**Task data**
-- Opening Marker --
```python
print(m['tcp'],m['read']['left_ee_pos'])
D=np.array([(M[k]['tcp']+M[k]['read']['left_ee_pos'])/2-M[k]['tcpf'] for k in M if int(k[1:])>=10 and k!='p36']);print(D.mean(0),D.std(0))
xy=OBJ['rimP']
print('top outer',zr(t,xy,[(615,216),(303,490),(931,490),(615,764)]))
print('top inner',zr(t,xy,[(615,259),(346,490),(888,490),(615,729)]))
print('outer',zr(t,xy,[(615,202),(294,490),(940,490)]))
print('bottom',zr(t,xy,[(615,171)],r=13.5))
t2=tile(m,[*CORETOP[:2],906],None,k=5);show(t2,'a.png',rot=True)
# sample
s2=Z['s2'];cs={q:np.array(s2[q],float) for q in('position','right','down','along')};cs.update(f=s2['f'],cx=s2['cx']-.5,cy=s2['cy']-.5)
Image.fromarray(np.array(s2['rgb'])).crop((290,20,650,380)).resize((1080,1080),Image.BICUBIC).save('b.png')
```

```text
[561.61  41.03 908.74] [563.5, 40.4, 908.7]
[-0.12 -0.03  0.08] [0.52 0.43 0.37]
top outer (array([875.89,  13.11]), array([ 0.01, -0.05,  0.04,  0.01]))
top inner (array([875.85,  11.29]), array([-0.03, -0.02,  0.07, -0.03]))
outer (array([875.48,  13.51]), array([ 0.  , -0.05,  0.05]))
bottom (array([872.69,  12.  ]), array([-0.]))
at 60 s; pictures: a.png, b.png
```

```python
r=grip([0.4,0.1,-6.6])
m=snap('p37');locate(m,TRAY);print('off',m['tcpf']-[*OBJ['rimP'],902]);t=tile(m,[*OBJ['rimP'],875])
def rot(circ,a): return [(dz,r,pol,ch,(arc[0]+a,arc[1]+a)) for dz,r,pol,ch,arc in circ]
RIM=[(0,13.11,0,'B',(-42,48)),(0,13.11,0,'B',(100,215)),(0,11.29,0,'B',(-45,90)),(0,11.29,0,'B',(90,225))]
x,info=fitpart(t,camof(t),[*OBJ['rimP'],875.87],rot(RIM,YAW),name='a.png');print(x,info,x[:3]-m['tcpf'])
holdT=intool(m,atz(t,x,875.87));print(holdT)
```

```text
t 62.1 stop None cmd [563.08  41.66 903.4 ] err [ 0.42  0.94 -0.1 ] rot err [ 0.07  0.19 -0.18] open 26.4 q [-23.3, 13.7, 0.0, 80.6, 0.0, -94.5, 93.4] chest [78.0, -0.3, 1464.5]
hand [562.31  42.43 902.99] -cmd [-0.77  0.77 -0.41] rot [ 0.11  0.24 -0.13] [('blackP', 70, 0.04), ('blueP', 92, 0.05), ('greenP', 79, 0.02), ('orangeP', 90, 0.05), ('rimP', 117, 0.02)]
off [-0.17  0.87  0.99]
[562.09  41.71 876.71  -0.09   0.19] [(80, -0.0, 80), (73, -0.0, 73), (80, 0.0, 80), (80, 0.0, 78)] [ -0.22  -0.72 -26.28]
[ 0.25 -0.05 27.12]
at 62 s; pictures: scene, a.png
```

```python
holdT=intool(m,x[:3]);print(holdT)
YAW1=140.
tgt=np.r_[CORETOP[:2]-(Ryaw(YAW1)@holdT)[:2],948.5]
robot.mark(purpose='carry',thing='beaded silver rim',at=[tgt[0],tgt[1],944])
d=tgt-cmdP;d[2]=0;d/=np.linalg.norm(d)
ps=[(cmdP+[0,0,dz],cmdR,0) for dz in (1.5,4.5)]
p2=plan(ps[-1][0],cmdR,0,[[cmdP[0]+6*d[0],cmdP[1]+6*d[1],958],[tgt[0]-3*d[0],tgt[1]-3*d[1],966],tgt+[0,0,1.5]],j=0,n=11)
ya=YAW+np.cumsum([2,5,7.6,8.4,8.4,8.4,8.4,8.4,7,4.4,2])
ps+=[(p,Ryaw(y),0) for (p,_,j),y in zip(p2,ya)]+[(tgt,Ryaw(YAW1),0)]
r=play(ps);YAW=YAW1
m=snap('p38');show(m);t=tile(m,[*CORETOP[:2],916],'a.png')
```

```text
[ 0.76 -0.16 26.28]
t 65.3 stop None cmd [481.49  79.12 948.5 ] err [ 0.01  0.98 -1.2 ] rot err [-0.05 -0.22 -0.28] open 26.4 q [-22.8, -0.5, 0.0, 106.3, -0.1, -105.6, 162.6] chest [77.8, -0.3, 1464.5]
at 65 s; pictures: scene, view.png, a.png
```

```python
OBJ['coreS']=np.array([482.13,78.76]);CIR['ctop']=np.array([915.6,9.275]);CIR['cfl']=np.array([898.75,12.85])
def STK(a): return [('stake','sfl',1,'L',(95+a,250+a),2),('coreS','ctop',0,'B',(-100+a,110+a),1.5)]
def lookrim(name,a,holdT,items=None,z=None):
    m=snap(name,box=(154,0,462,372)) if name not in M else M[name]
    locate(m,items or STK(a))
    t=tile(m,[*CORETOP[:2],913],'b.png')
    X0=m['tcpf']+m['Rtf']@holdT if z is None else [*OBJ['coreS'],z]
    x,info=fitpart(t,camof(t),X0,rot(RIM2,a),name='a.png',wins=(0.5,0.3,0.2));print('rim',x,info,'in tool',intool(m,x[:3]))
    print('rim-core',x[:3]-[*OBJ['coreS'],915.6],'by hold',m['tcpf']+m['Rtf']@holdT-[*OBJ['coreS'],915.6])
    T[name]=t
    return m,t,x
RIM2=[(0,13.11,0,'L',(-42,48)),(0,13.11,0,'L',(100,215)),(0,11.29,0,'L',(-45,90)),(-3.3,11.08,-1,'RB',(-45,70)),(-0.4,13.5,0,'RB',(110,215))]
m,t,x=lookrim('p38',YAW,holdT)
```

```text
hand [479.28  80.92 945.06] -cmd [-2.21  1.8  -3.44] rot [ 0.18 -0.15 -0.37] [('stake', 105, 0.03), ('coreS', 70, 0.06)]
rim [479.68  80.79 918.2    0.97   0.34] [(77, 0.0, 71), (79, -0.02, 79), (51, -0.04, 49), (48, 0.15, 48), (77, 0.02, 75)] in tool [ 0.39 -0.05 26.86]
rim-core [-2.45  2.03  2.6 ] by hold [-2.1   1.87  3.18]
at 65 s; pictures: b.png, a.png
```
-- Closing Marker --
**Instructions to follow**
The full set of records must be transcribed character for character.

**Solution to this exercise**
```python
print(m['tcp'],m['read']['left_ee_pos'])
D=np.array([(M[k]['tcp']+M[k]['read']['left_ee_pos'])/2-M[k]['tcpf'] for k in M if int(k[1:])>=10 and k!='p36']);print(D.mean(0),D.std(0))
xy=OBJ['rimP']
print('top outer',zr(t,xy,[(615,216),(303,490),(931,490),(615,764)]))
print('top inner',zr(t,xy,[(615,259),(346,490),(888,490),(615,729)]))
print('outer',zr(t,xy,[(615,202),(294,490),(940,490)]))
print('bottom',zr(t,xy,[(615,171)],r=13.5))
t2=tile(m,[*CORETOP[:2],906],None,k=5);show(t2,'a.png',rot=True)
# sample
s2=Z['s2'];cs={q:np.array(s2[q],float) for q in('position','right','down','along')};cs.update(f=s2['f'],cx=s2['cx']-.5,cy=s2['cy']-.5)
Image.fromarray(np.array(s2['rgb'])).crop((290,20,650,380)).resize((1080,1080),Image.BICUBIC).save('b.png')
```

```text
[561.61  41.03 908.74] [563.5, 40.4, 908.7]
[-0.12 -0.03  0.08] [0.52 0.43 0.37]
top outer (array([875.89,  13.11]), array([ 0.01, -0.05,  0.04,  0.01]))
top inner (array([875.85,  11.29]), array([-0.03, -0.02,  0.07, -0.03]))
outer (array([875.48,  13.51]), array([ 0.  , -0.05,  0.05]))
bottom (array([872.69,  12.  ]), array([-0.]))
at 60 s; pictures: a.png, b.png
```

```python
r=grip([0.4,0.1,-6.6])
m=snap('p37');locate(m,TRAY);print('off',m['tcpf']-[*OBJ['rimP'],902]);t=tile(m,[*OBJ['rimP'],875])
def rot(circ,a): return [(dz,r,pol,ch,(arc[0]+a,arc[1]+a)) for dz,r,pol,ch,arc in circ]
RIM=[(0,13.11,0,'B',(-42,48)),(0,13.11,0,'B',(100,215)),(0,11.29,0,'B',(-45,90)),(0,11.29,0,'B',(90,225))]
x,info=fitpart(t,camof(t),[*OBJ['rimP'],875.87],rot(RIM,YAW),name='a.png');print(x,info,x[:3]-m['tcpf'])
holdT=intool(m,atz(t,x,875.87));print(holdT)
```

```text
t 62.1 stop None cmd [563.08  41.66 903.4 ] err [ 0.42  0.94 -0.1 ] rot err [ 0.07  0.19 -0.18] open 26.4 q [-23.3, 13.7, 0.0, 80.6, 0.0, -94.5, 93.4] chest [78.0, -0.3, 1464.5]
hand [562.31  42.43 902.99] -cmd [-0.77  0.77 -0.41] rot [ 0.11  0.24 -0.13] [('blackP', 70, 0.04), ('blueP', 92, 0.05), ('greenP', 79, 0.02), ('orangeP', 90, 0.05), ('rimP', 117, 0.02)]
off [-0.17  0.87  0.99]
[562.09  41.71 876.71  -0.09   0.19] [(80, -0.0, 80), (73, -0.0, 73), (80, 0.0, 80), (80, 0.0, 78)] [ -0.22  -0.72 -26.28]
[ 0.25 -0.05 27.12]
at 62 s; pictures: scene, a.png
```

```python
holdT=intool(m,x[:3]);print(holdT)
YAW1=140.
tgt=np.r_[CORETOP[:2]-(Ryaw(YAW1)@holdT)[:2],948.5]
robot.mark(purpose='carry',thing='beaded silver rim',at=[tgt[0],tgt[1],944])
d=tgt-cmdP;d[2]=0;d/=np.linalg.norm(d)
ps=[(cmdP+[0,0,dz],cmdR,0) for dz in (1.5,4.5)]
p2=plan(ps[-1][0],cmdR,0,[[cmdP[0]+6*d[0],cmdP[1]+6*d[1],958],[tgt[0]-3*d[0],tgt[1]-3*d[1],966],tgt+[0,0,1.5]],j=0,n=11)
ya=YAW+np.cumsum([2,5,7.6,8.4,8.4,8.4,8.4,8.4,7,4.4,2])
ps+=[(p,Ryaw(y),0) for (p,_,j),y in zip(p2,ya)]+[(tgt,Ryaw(YAW1),0)]
r=play(ps);YAW=YAW1
m=snap('p38');show(m);t=tile(m,[*CORETOP[:2],916],'a.png')
```

```text
[ 0.76 -0.16 26.28]
t 65.3 stop None cmd [481.49  79.12 948.5 ] err [ 0.01  0.98 -1.2 ] rot err [-0.05 -0.22 -0.28] open 26.4 q [-22.8, -0.5, 0.0, 106.3, -0.1, -105.6, 162.6] chest [77.8, -0.3, 1464.5]
at 65 s; pictures: scene, view.png, a.png
```

```python
OBJ['coreS']=np.array([482.13,78.76]);CIR['ctop']=np.array([915.6,9.275]);CIR['cfl']=np.array([898.75,12.85])
def STK(a): return [('stake','sfl',1,'L',(95+a,250+a),2),('coreS','ctop',0,'B',(-100+a,110+a),1.5)]
def lookrim(name,a,holdT,items=None,z=None):
    m=snap(name,box=(154,0,462,372)) if name not in M else M[name]
    locate(m,items or STK(a))
    t=tile(m,[*CORETOP[:2],913],'b.png')
    X0=m['tcpf']+m['Rtf']@holdT if z is None else [*OBJ['coreS'],z]
    x,info=fitpart(t,camof(t),X0,rot(RIM2,a),name='a.png',wins=(0.5,0.3,0.2));print('rim',x,info,'in tool',intool(m,x[:3]))
    print('rim-core',x[:3]-[*OBJ['coreS'],915.6],'by hold',m['tcpf']+m['Rtf']@holdT-[*OBJ['coreS'],915.6])
    T[name]=t
    return m,t,x
RIM2=[(0,13.11,0,'L',(-42,48)),(0,13.11,0,'L',(100,215)),(0,11.29,0,'L',(-45,90)),(-3.3,11.08,-1,'RB',(-45,70)),(-0.4,13.5,0,'RB',(110,215))]
m,t,x=lookrim('p38',YAW,holdT)
```

```text
hand [479.28  80.92 945.06] -cmd [-2.21  1.8  -3.44] rot [ 0.18 -0.15 -0.37] [('stake', 105, 0.03), ('coreS', 70, 0.06)]
rim [479.68  80.79 918.2    0.97   0.34] [(77, 0.0, 71), (79, -0.02, 79), (51, -0.04, 49), (48, 0.15, 48), (77, 0.02, 75)] in tool [ 0.39 -0.05 26.86]
rim-core [-2.45  2.03  2.6 ] by hold [-2.1   1.87  3.18]
at 65 s; pictures: b.png, a.png
```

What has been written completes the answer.